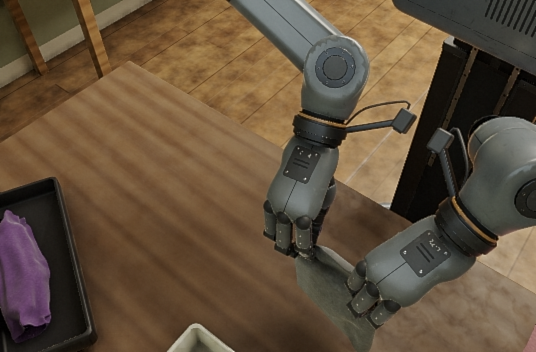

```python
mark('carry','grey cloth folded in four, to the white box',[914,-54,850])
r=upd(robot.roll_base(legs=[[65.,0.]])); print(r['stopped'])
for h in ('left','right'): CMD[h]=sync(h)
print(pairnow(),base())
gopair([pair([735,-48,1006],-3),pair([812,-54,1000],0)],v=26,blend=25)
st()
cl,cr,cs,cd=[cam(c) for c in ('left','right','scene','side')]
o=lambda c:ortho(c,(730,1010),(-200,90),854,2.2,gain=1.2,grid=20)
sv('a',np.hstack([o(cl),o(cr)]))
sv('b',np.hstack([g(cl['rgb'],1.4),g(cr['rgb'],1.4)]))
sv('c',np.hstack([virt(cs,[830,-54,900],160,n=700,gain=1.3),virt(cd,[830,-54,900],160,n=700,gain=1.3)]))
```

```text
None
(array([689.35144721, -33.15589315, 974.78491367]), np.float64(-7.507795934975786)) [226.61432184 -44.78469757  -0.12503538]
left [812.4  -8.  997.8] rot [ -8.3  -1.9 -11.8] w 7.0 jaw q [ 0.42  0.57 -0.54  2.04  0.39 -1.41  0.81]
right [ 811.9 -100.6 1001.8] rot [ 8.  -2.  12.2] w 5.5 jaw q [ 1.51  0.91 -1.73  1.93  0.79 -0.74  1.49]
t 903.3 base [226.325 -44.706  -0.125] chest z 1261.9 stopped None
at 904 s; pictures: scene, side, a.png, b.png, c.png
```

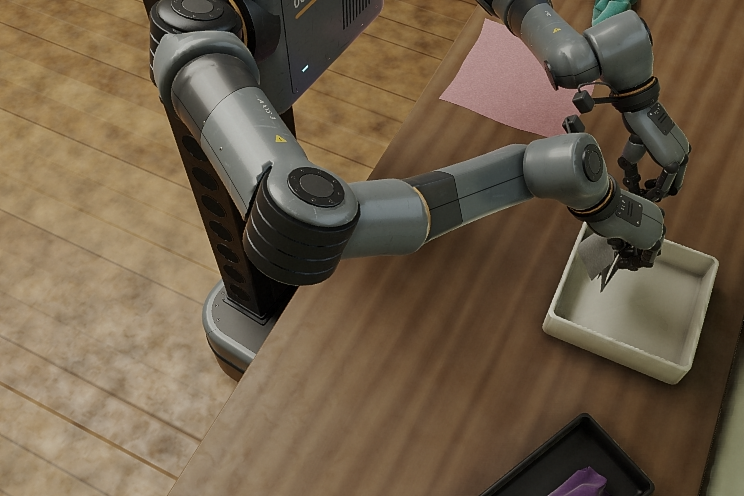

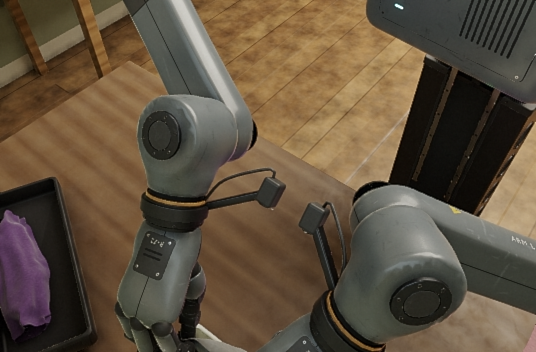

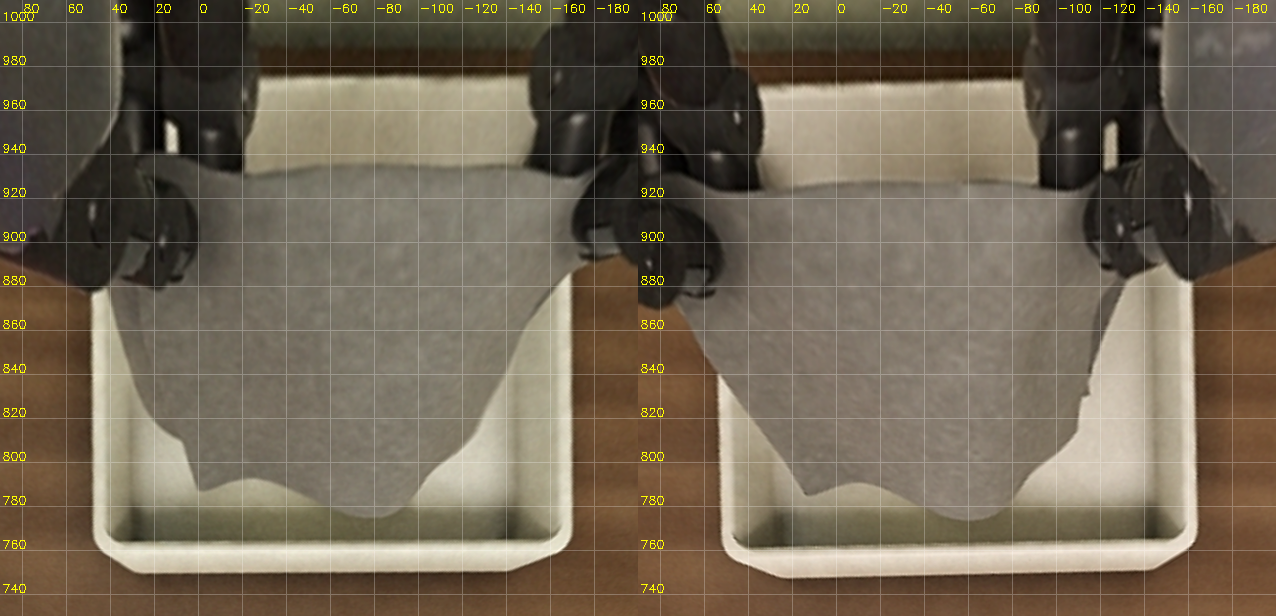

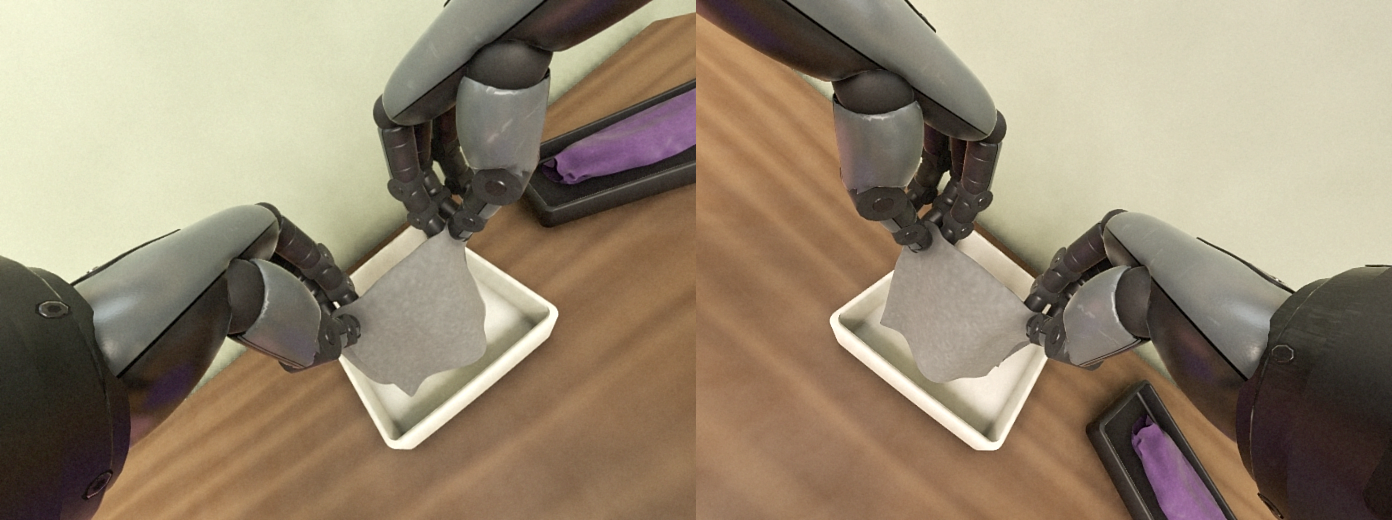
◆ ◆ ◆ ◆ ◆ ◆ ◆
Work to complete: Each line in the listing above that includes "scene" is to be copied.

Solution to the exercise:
cl,cr,cs,cd=[cam(c) for c in ('left','right','scene','side')]
at 904 s; pictures: scene, side, a.png, b.png, c.png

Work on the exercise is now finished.